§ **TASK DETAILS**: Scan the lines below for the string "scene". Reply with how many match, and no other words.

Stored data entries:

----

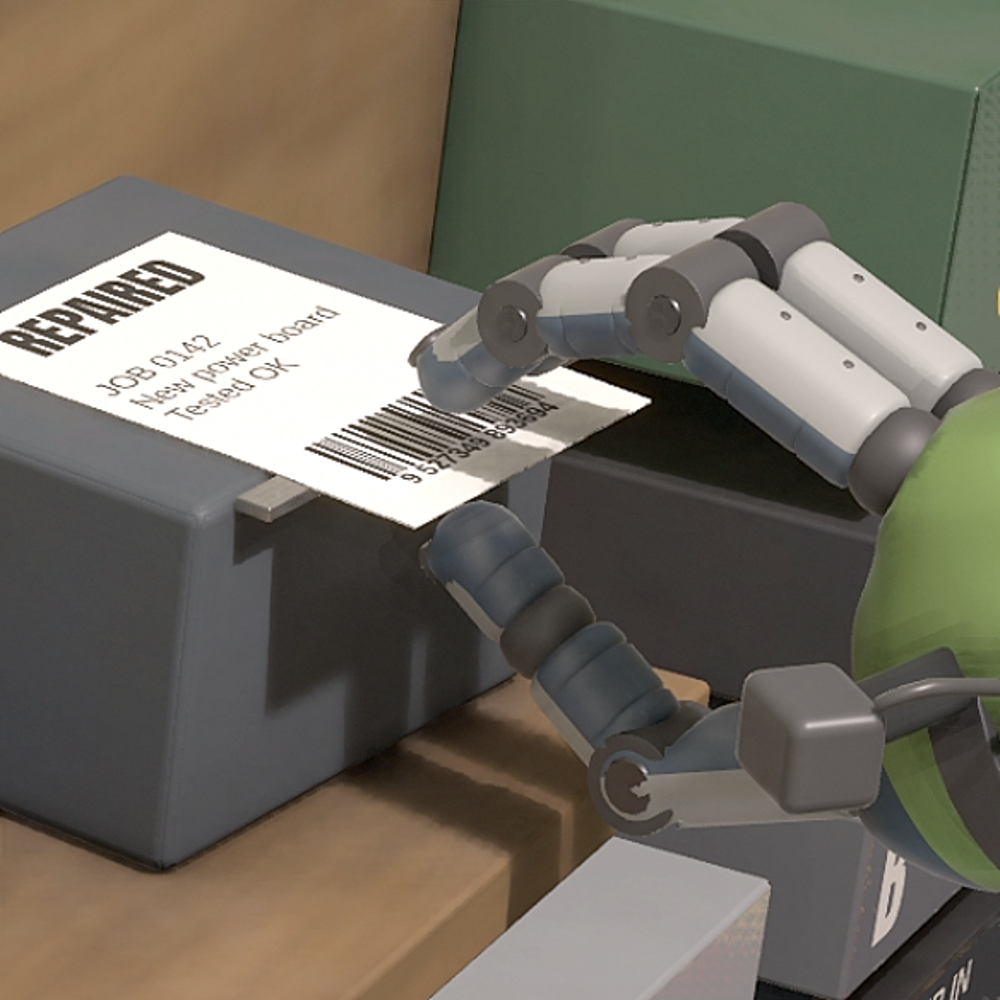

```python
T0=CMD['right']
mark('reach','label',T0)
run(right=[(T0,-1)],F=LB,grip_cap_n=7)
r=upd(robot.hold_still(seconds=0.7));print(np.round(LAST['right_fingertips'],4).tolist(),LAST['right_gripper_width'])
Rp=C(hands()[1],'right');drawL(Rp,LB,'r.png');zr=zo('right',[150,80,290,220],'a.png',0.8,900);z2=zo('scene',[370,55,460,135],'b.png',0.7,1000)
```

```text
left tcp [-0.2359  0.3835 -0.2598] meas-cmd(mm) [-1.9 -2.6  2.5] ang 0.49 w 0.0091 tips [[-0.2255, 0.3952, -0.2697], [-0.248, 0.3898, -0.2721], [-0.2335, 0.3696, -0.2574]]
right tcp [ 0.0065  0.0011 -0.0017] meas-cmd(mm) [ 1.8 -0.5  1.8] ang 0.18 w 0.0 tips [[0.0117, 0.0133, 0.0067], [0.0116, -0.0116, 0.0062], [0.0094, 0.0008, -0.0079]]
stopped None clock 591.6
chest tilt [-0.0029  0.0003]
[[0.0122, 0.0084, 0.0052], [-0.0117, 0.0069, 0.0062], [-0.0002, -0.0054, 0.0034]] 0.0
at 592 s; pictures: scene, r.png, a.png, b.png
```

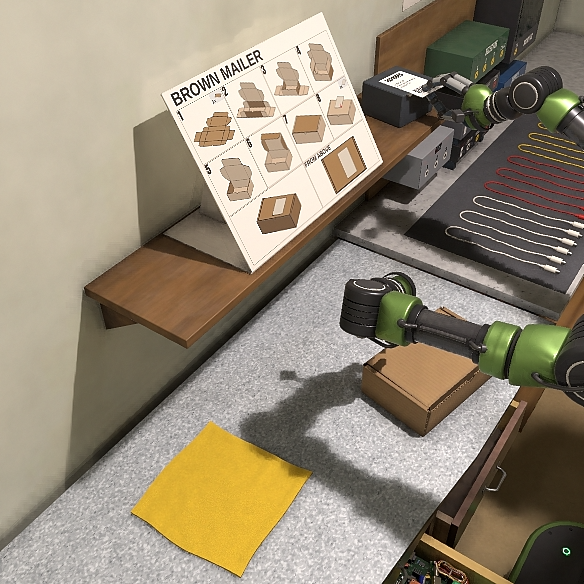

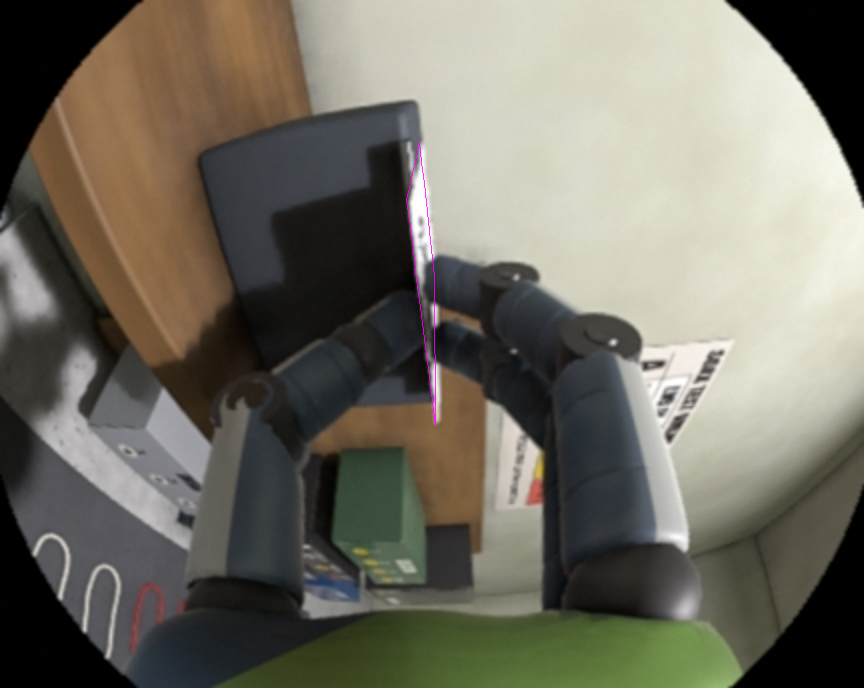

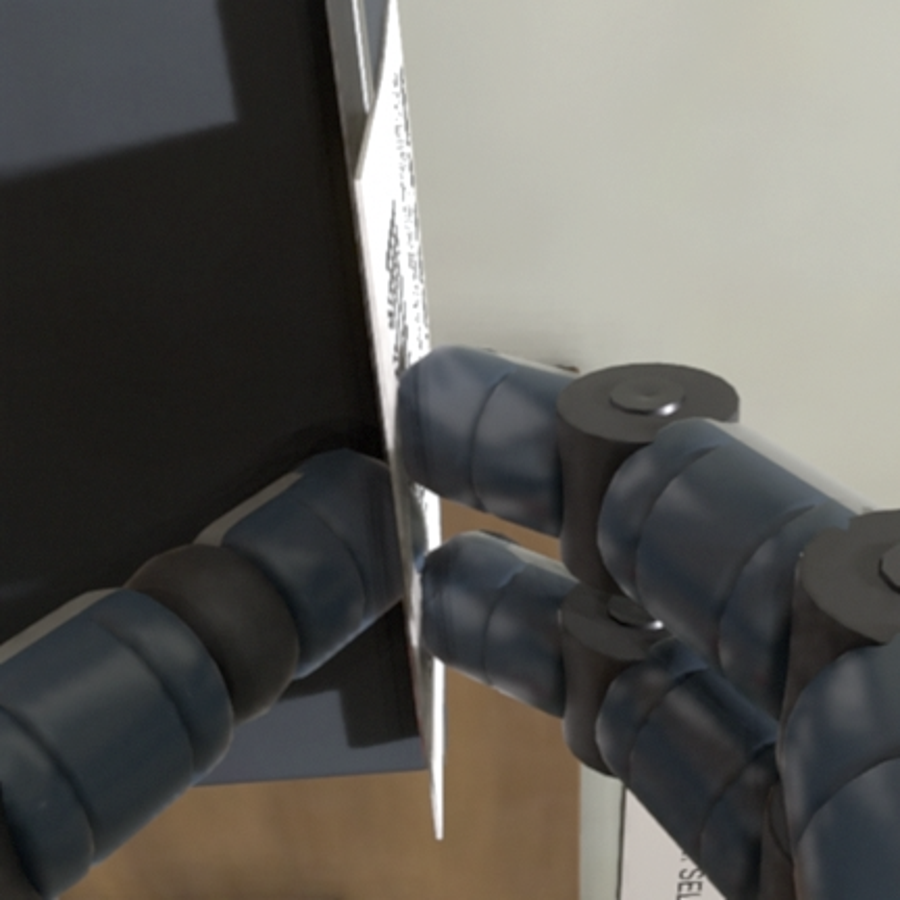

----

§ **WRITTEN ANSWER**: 2